祝福のメッセージ:2019ー06

   

2019年6

「行きなさい。あなたの息子は治ります。」

 さて、二日後に、イエスはそこを去ってガリラヤに行かれた。イエスご自身、「預言者は自分の故郷では尊ばれない」と証言なさっていた。それで、ガリラヤに入られたとき、ガリラヤの人たちはイエスを歓迎したが、それは、イエスが祭りの間にエルサレムで行ったことを、すべて見ていたからであった。彼らもその祭りに行っていたのである。イエスは再びガリラヤのカナに行かれた。イエスが水をぶどう酒にされた場所である。
 さてカペナウムに、ある王室の役人がいて、その息子が病気であった。この人は、イエスがユダヤからガリラヤに来られたと聞いて、イエスのところに行った。そして、下って来て息子を癒やしてくださるように願った。息子が死にかかっていたのである。イエスは彼に言われた。「あなたがたは、しるしと不思議を見ないかぎり、決して信じません。」王室の役人はイエスに言った。「主よ。どうか子どもが死なないうちに、下って来てください。」イエスは彼に言われた。
 「行きなさい。あなたの息子は治ります。」その人はイエスが語ったことばを信じて、帰って行った。彼が下って行く途中、しもべたちが彼を迎えに来て、彼の息子が治ったことを告げた。子どもが良くなった時刻を尋ねると、彼らは「昨日の第七の時に熱がひきました」と言った。父親は、その時刻が、「あなたの息子は治る」とイエスが言われた時刻だと知り、彼自身も家の者たちもみな信じた。イエスはユダヤを去ってガリラヤに来てから、これを第二のしるしとして行われた。(ヨハネ4章43-54節)
 イエスはサマリアの女と出会ってその町に2日知財して伝道をなさった後、郷里のガリラヤに行かれました。そこはイエスが幼い時から育った所です。兄弟たちや親戚もいて、幼いころのイエスを知っていた人々が大勢住んでいたことでしょう。
 ユダヤ人であった郷里の人々の多くが、過ぎ越しの祭りを祝うために、エルサレムに行き、イエスがなさったことや、群衆に向かって語られた言葉をききました。
 郷里の人々は、あのヨセフの息子が偉くなり、エルサレムでは律法学者や祭司長たちよりも素晴らしい話をなさった。「我々ガリラヤ人の誇りだ」とは思ったことでしょう。けれどもイエスが神ご自身であることは信じていなかったようです。
 イエスがエルサレムでなさったことのうわさはこの地方にも広がって多くの人がそれを知るようになりました。

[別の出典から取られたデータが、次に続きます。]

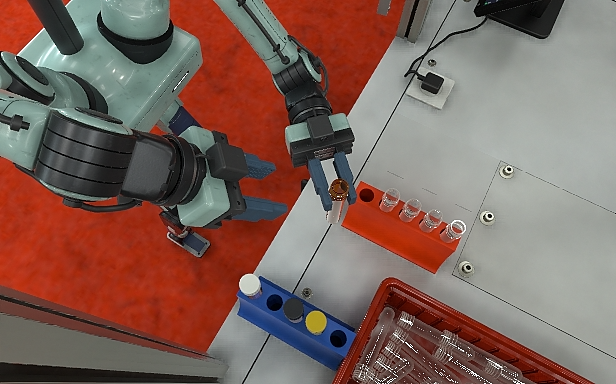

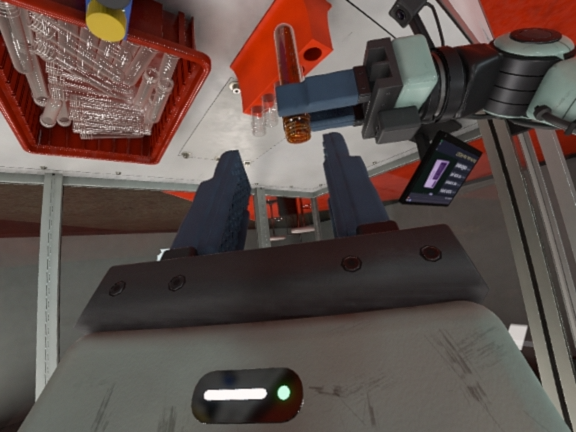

 そのうわさを聞き付けたある王室の役人が、イエスがガリラヤに来ておられると聞き、イエスのもとにやってきて、「病気で死にかかっている息子のために、カペナウムに来て、息子の病気を癒してください」と頼みました。
 彼は王室の役人であり、地位の高い人物でした。ですからわざわざ出かけて行ってお願いすれば、カペナウムまで来て、病気の息子に手を置いて、厳かに癒しの奇跡を行ってくださるに違いないと思っていたことでしょう。けれども、イエスは彼に「行きなさい。あなたの息子は治ります。」と言われただけでした。彼は、その言葉を聞くとすぐに帰路につきました。ここに信仰の奥義が隠されているように思います。

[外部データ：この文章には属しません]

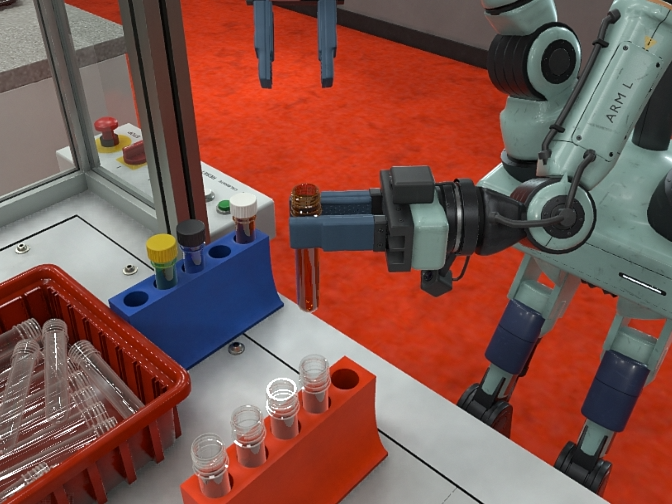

 私はこの記事を読む時、いつもアラム(シリヤ)の将軍ナアマンの記事を思い起こします。ナアマンはアラム国王の信頼を受けていた将軍でしたが、らい病を患っていました。彼はイスラエルの地にエリシャという予言者がいて、神が共におられて多くの奇跡を行っていることを知りました。そこで彼は、シリヤ王からの手紙を携えて多くの金銀や贈り物を携え、家来たちと共に恭しくエリシャに会いに来ました。ところがエリシャは彼に会おうともせず、弟子の一人に「ヨルダン川で7回水浴しなさい」と言わせただけでした。誇りを傷つけられたと感じたナアマンは怒って帰りかけましたが、家来の一人が将軍をいさめて「エリシャがどんな難しいことや、たくさんの貢物を求めても、あなた様はそれをすべてなさったことでしょう。けれども、預言者はとても簡単なことを命じただけです」と忠告しました。そこでナアマンは気を取り直して、ヨルダン川で7回身を清めました。するとどうでしょう、彼のらい病は去り、幼子の体のようになり、きよくなったと書かれています。(列王記5章)

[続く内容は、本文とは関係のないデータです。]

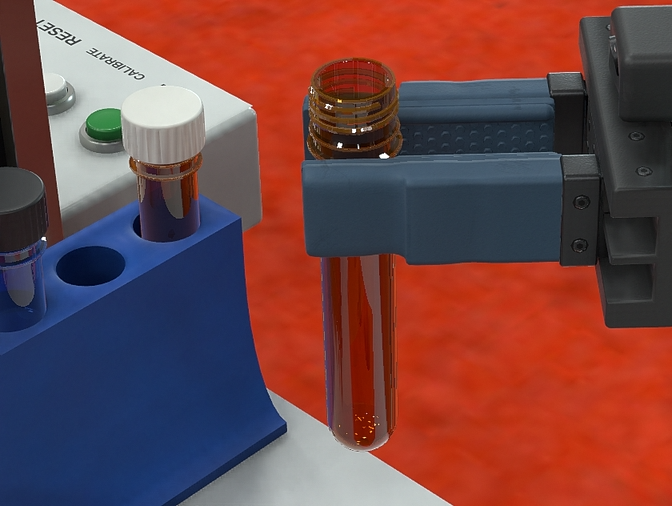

 私たちは祈る時、しばしば自分の願っていることを、自分の思う通りの方法で、自分の望む時に行なってくださるようにと求めがちです。そのようにして気付かないうちに神に指図してしまうのです。私たちは神よりも偉いのでしょうか。
 それでも神は、私たちへの愛と忍耐をもって、しばしば私たちの未熟でわがままな祈りを聞いてくださいます。しかし、それは正しい祈りの態度ではありません。イエスはそのことに気付かせて、祈りの答えを受け取る正しい方法を私たちに教えておられるのです。
 「行きなさい。あなたの息子は治ります。」その人はイエスが語ったことばを信じて、帰って行った。(ヨハネ4章50節)
 イエスを信じることは、自分の思い描いているような方法で奇跡を行なってくださると信じることではなく、イエスの言われたことをそのまま信じて行動することです。そうすれば、私たちが描いているよりもさらに素晴らしい結果を見ることが できるのです。